A Meissen group of Scaramouche and Columbine, circa 1741
Modelled by J.J. Kaendler, Scaramouche wearing a black hat, pale pink tunic patterned with playing cards and blue breeches, embracing Columbine holding a birdcage and wearing an iron-red bodice with black stomacher, yellow and black striped skirt and a white apron with stylised flowers, a leafy tree to the side, the base applied with leaves and flowers, 17.5cm high, faint traces of crossed swords mark in blue (chips and restoration to the leaves)
Provenance:
The Rosa Alba Collection of Meissen Porcelain
The group is recorded in Kaendler's Taxa:'Groupgen von 2 Figuren, bestehend, so einander umarmen, das Frauenzimmer aber hält in der lincken Hand einen Vogelgebauer' [group made up of 2 figures, embracing each other, the woman however holding a birdcage in her left arm].

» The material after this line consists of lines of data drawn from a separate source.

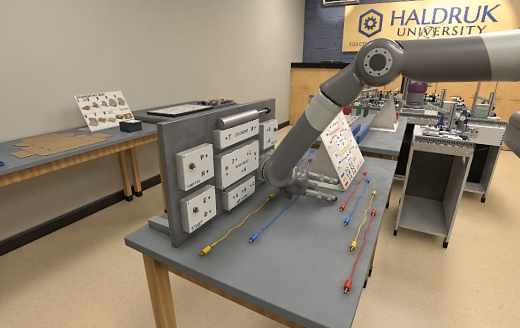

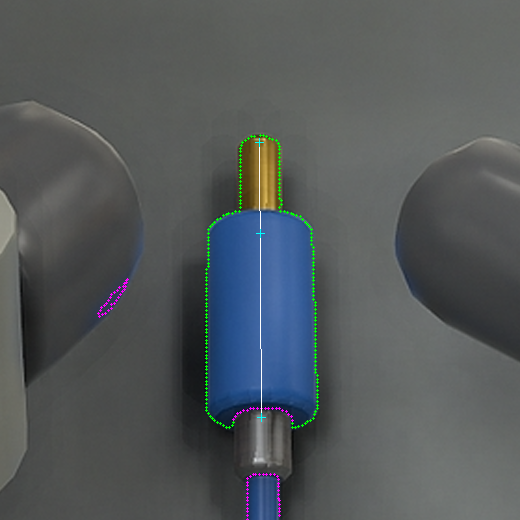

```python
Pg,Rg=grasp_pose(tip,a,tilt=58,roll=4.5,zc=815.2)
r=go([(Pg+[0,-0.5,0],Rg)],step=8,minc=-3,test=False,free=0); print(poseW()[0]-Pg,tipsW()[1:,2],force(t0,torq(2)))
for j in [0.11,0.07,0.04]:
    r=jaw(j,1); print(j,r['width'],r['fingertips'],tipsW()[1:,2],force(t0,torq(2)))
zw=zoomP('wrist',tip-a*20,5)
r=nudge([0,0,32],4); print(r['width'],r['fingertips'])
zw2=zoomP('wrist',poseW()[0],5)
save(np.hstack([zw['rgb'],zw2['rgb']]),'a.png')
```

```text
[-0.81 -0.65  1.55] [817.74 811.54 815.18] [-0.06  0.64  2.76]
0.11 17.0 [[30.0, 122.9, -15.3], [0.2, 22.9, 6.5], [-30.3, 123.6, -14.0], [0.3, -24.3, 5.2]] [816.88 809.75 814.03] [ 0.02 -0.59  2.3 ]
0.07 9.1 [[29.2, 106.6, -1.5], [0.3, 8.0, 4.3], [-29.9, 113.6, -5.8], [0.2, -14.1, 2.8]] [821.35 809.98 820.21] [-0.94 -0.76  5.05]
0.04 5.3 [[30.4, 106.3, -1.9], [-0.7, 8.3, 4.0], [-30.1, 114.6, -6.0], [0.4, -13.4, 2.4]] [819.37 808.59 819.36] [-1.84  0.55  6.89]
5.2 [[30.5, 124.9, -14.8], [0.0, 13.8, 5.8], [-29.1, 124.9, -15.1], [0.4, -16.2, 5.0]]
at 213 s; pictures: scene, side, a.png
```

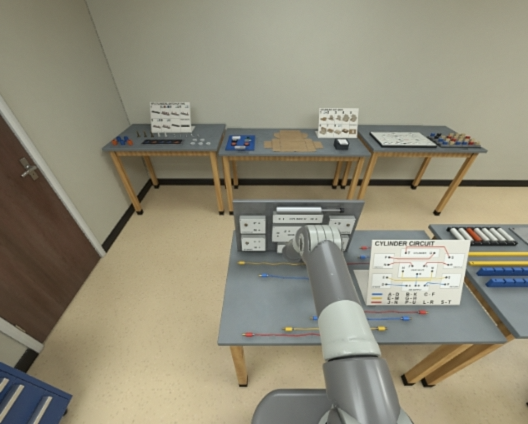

Further examples are in the Porcelain Collections, Dresden (illustrated in R. Jansen (ed.), Commedia dell'Arte Fest der Komödianten (2001), no. 18), the Pauls-Eisenbeiss Collection, Basel (illustrated in Dr Erika Pauls-Eisenbeiss, German Porcelain of the 18th Century (1972), vol. I, pp. 284-287), the Gardiner Museum, Toronto (illustrated in Meredith Chilton, Harlequin Unmasked (2001), no. 82, fig. 298), the Victoria and Albert Museum, London, and the Metropolitan Museum of Art, New York, amongst others. Another example was sold in these rooms, 3 December 2020, lot 86.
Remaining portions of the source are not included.